3) The second period was another evenly played frame for the most part. The difference came at 11:11 on a puck that deflected into the net off Nylander's skate. The call on the ice was no-goal due to the puck being kicked in but the NHL Situation Room in Toronto determined on replay that the puck went off Nylander's skate but was not sent in by a distinct kicking motion. Tough break for Hart and the Flyers. The assists went to Jake Muzzin and Matthews. Second period shots were 12-7 in the Flyers favor. Philly had an overall territorial edge but very little in the way of dangerous chances. The looks from the slot just weren't there.
4) The Flyers' third power play of the game saw Keith Yandle restored to the top unit. However, the results were the same as the first two: Philly never really got set up.
5) Phily was in dire need of a successful PK when Ivan Provorov was called for slashing at 4:25. It didn't happen. The Flyers gave up too much cross-seam space and lacked strong-side pressure. The result was that Richie found an open Nylander, who wired home the puck to open a 2-0 lead for the Leafs at 5:09. Matthews picked up his second assist of the game on the play.

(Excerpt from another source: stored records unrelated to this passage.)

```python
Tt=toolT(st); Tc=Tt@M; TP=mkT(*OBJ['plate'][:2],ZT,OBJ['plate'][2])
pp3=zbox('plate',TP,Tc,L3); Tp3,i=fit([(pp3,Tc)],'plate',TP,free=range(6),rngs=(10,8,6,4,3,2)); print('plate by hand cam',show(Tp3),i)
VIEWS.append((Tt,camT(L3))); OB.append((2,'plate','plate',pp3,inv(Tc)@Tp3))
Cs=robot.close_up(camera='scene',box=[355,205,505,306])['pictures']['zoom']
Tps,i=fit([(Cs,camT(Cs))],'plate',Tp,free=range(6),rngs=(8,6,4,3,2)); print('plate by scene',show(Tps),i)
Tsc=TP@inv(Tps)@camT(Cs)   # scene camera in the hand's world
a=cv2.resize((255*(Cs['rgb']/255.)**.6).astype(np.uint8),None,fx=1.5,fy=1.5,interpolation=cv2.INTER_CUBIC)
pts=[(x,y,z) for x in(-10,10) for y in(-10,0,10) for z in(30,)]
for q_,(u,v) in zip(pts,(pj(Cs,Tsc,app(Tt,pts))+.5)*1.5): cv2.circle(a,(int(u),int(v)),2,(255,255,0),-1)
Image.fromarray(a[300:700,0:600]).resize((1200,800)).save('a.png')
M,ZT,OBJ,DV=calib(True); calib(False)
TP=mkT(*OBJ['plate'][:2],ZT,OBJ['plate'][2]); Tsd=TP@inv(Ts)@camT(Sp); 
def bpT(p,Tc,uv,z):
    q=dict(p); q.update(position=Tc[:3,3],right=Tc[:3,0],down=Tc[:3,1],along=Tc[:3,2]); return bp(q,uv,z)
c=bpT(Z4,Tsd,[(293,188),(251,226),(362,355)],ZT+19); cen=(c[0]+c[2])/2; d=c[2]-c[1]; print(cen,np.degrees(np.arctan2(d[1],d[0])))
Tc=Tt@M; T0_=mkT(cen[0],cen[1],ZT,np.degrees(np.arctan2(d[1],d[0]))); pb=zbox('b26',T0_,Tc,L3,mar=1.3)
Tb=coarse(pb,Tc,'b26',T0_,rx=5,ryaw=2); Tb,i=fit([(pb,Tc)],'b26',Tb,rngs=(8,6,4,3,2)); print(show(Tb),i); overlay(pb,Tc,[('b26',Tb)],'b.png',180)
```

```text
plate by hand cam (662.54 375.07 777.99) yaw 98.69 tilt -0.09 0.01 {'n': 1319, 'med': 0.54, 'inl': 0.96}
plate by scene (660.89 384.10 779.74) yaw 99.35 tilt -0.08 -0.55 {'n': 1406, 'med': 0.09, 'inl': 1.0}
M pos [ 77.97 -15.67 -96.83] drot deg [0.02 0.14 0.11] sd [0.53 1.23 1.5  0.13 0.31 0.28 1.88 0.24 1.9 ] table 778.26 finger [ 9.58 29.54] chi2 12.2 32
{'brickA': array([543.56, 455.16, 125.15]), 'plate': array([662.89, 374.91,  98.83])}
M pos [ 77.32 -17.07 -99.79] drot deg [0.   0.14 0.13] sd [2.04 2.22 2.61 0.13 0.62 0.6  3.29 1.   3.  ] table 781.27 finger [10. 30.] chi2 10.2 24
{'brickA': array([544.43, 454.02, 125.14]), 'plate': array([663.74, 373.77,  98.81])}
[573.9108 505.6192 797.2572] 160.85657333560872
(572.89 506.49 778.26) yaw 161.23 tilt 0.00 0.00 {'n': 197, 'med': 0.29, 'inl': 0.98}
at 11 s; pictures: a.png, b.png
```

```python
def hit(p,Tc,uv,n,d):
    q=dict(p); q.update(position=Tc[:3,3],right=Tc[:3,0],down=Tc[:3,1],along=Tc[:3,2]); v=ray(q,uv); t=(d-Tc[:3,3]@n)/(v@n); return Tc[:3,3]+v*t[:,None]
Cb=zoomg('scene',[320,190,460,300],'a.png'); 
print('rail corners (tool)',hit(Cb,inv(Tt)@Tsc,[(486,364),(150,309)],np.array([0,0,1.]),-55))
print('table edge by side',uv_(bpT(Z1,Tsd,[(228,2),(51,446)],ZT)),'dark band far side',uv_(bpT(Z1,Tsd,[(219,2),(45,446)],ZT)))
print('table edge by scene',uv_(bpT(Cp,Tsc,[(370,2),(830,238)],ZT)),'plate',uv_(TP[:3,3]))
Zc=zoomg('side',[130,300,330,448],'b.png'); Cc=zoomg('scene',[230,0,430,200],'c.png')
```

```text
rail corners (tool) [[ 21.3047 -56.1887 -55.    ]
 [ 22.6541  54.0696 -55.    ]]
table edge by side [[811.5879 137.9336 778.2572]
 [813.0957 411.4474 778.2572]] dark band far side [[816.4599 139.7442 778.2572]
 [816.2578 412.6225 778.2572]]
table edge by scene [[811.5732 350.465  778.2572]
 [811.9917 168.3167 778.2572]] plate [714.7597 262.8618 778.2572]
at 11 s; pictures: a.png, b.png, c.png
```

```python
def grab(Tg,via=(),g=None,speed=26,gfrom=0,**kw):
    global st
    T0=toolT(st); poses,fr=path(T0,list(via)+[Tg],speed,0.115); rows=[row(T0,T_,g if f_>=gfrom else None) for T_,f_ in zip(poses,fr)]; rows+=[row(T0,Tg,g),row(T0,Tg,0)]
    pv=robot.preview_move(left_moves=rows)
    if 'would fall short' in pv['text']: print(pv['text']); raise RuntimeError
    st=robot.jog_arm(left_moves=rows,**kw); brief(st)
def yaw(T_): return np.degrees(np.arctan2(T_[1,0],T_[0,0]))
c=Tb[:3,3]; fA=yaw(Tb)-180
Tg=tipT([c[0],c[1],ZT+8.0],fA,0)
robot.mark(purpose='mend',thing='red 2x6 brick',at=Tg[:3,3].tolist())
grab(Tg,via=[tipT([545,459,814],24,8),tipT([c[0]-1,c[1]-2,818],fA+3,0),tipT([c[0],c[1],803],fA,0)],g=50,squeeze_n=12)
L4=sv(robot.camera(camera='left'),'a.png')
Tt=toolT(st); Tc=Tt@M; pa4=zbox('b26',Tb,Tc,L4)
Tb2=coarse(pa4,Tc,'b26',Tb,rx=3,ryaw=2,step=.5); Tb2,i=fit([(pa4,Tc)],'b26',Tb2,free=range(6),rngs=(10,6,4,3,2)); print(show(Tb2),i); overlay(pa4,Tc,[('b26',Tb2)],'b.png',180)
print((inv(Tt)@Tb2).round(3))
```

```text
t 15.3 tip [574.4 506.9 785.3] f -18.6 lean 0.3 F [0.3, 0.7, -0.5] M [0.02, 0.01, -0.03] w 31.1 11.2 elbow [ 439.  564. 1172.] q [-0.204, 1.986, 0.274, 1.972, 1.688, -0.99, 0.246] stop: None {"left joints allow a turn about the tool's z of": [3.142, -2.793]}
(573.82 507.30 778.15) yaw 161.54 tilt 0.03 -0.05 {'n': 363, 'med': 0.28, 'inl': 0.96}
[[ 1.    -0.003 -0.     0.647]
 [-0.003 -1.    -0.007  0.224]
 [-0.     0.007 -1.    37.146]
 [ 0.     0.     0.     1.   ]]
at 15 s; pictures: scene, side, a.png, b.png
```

Midway through the third period, the Flyers had a must-capitalize power play after Ondrej Kase tripped up Laughton. It started out will with a clean faceoff win but fizzled out into another frustrating two minutes. At 11:26, Giroux took an inadvertent but ill-timed offensive zone high-sticking penalty when his stick caught Mitch Marner. Shortly after the penalty expired, Braun was beaten and Alexander Kerfoot teed up a goal for Kase from the mid-slot at 13:33.
Late in the game, Nylander had a breakaway with a hat trick on the line. Hart made a clean glove save.